子供手当の理念とは、民主党の理念である。「革命」という言葉が大好きで、君が代・日の丸が大嫌いな連中の理念である。「手当」という名のウイルスを仕込めば、家族が崩壊すると信じている連中の理念である。親を頼らず、社会を頼り、その社会は民主党が牛耳っているが故に、子供は揃って民主党を頼るようになる。少なくとも逆らわないようになる。そう信じている連中である。

実際、プラカードを挙げては拘留され、ヤジを飛ばしただけで襲い掛かられているのである。弾圧は「言論の枠を飛び越えて始まっている」のである。黙っていても逮捕される、反抗的な目で見たというだけで拘留される、そんな嘘のような話が、次第に現実化されつつある。

日教組に支配された政党であり、その幹部が遂に党幹事長にまでなっている政党である。彼等が子供の名を口にする時、それは次代を制圧する為のロボットを欲するが故であり、一人一人の子供の笑顔のためにと宣伝する時、それは民主党員だけに向けた笑顔なのである。

「党が全力挙げてやってくれているから心配ない」「私達の党が、私達を育て護ってくれる」。だから、それに反する者は「友達でも売る」「親でも密告する」。それが彼等の「理想の子育て」なのである。
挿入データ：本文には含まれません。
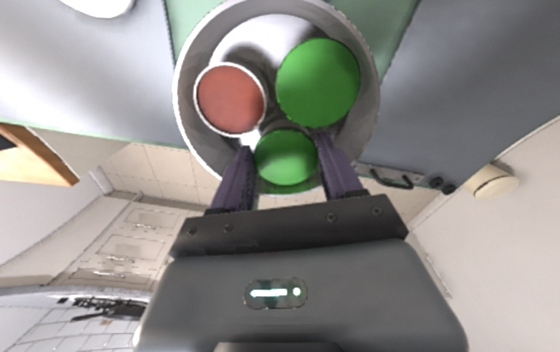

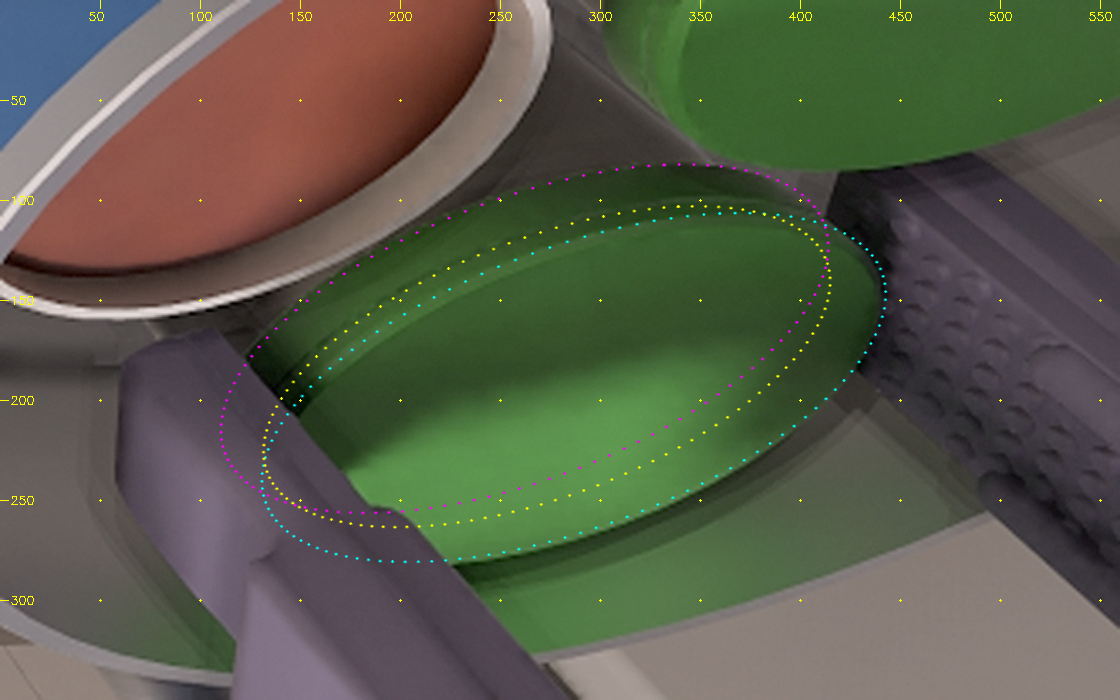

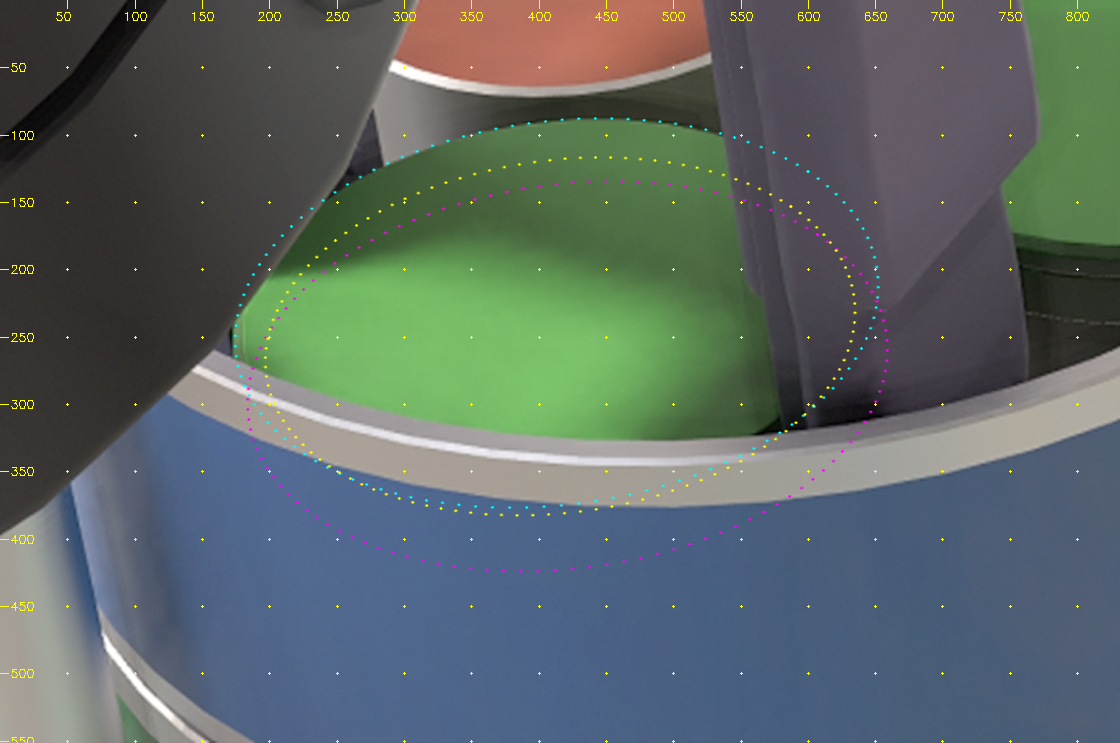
これは誇張でも何でもない、彼等の片言隻句を見逃さず、集めるだけで自然に導かれる結論である。嘘だと思われるなら、自分の手で始めてみればいい、ホンの数時間の作業で愕然とするだろう。この結論にしか至らないことを知るだろう。繰り返すが「政治的中立が有り得ない」ということは、子供達への教育は「政治的に偏ったものだけを与える」ということである。

日本国民は「一票の恐ろしさ」を、今こそ噛み締めねばならないのだ。